Scientific classification
- Kingdom: Animalia
- Phylum: Arthropoda
- Clade: Pancrustacea
- Class: Malacostraca
- Order: Isopoda
- Suborder: Oniscidea
- Parvorder: Orthogonopoda
- Section: Crinocheta Legrand, 1946

= Crinocheta =

Type of isopods

Crinocheta is a clade of woodlice that includes the majority of described land-dwelling isopods (Oniscidea). Crinocheta is regarded as monophyletic and the sister group of the clade Synocheta. Some researchers refer to the group of the clades Crinocheta, Synocheta, and Microcheta as Orthogonopoda.

== Description ==
The plesiomorphic form of Crinocheta has two transverse lines present on the cephalothorax (linea frontalis or the linea supraantennalis), a "marginal line" that can be found on the vertex of the head (linea marginalis) and is a "runner" morphotype. Some families have lost the linea frontalis and/or the linea supraantennalis but all members have retained the linea marginalis.

Crinocheta have a large number of ommatidia compared to other Oniscidae clades. Some reports claim up to 200 ommatidia can be present in some genera but many dispute this claim and maximum of 80. The majority of species have no more than 30 ommatidia.

The second antennae of this clade appear to be made of only five articles because the basal-most article is fused with the head capsule. The distal end of these antennae also bare a tuft that acts as a sensory organ.

In almost all Crinocheta the legs of the first thoracic segment have a distal end with a brush for cleaning the antennae.

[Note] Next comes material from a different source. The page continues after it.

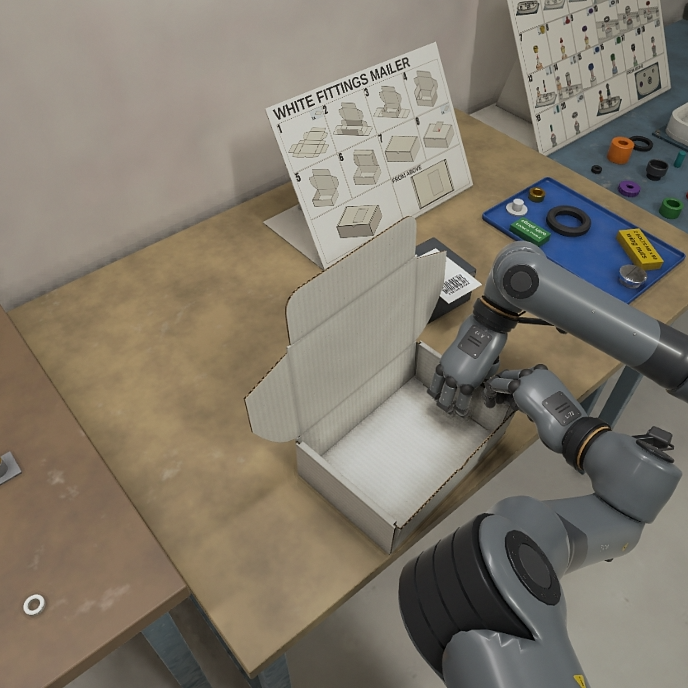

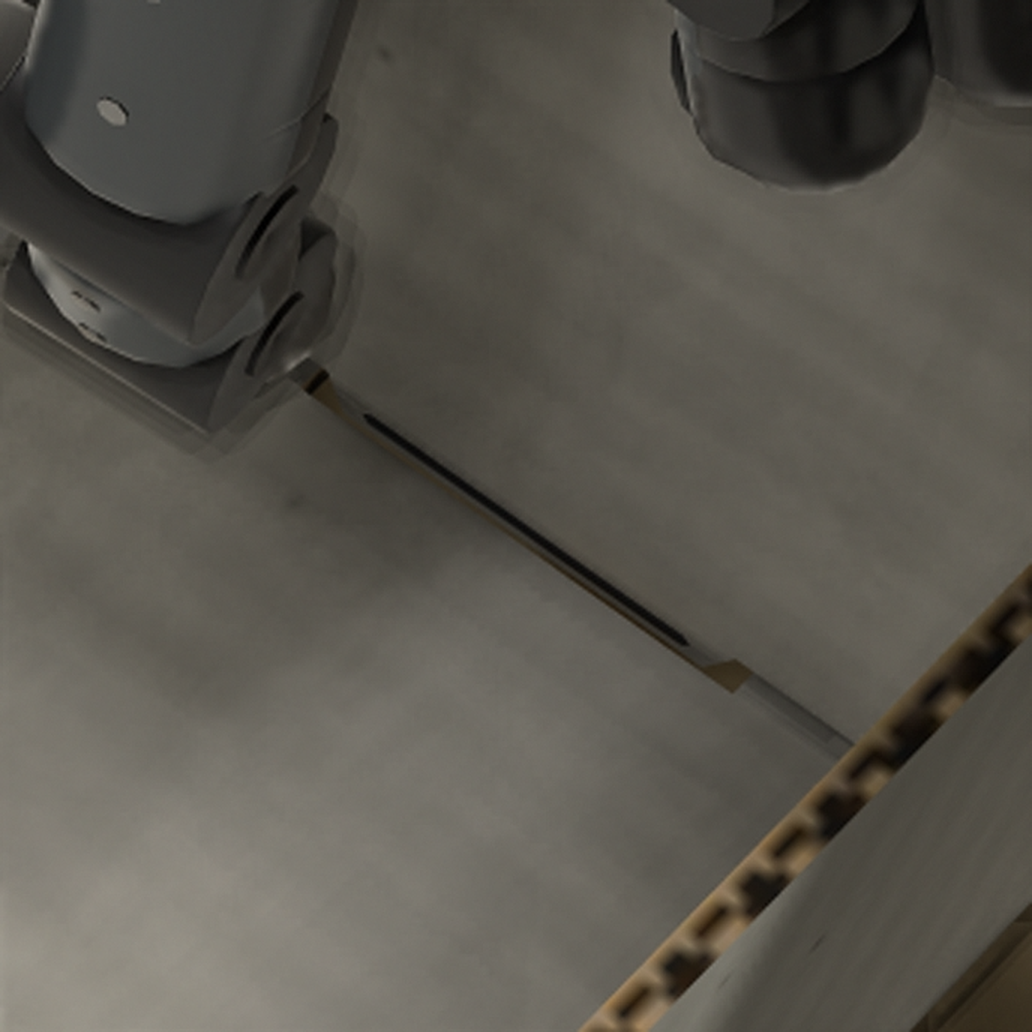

Many Crinocheta can conglobate but not all.

== Etymology ==
This clade was first introduced by Jean-Jacques Legrand in 1946. The origin of the name Crinocheta is not certain but it may refer to the forked penes present in this group.

== Families ==
There are currently 31 families that are considered part of this clade.

- Agnaridae Schmidt, 2003
- Alloniscidae Schmidt, 2003
- Armadillidae Brandt in Brandt & Ratzeburg, 1831
- Armadillidiidae Brandt, 1833
- Balloniscidae Vandel, 1963
- Bathytropidae Vandel, 1952
- Berytoniscidae Vandel, 1955
- Bisilvestriidae Verhoeff, 1938
- Cylisticidae Verhoeff, 1949
- Delatorreiidae Verhoeff, 1938
- Detonidae Budde-Lund, 1904
- Dubioniscidae Schultz, 1995
- Eubelidae Budde-Lund, 1899
- Halophilosciidae Verhoeff, 1908
- Hekelidae Ferrara, 1977
- Olibrinidae Budde-Lund, 1912 *
- Oniscidae Latreille, 1802
- Paraplatyarthridae Javidkar & King, 2015
- Philosciidae Kinahan, 1857
- Platyarthridae Verhoeff, 1949
- Porcellionidae Brandt in Brandt & Ratzeburg, 1831
- Pudeoniscidae Lemos de Castro, 1973
- Rhyscotidae Budde-Lund, 1904
- Scleropactidae Verhoeff, 1938
- Scyphacidae Dana, 1853
- Spelaeoniscidae Vandel, 1948
- Stenoniscidae Budde-Lund, 1904
- Tendosphaeridae Verhoeff, 1930
- Thrakosphaeridae Giurginca in Giurginca, Mîrleneanu & Baba, 2025
- Trachelipodidae Strouhal, 1953
- These families' places in this clade have been occasionally disputed.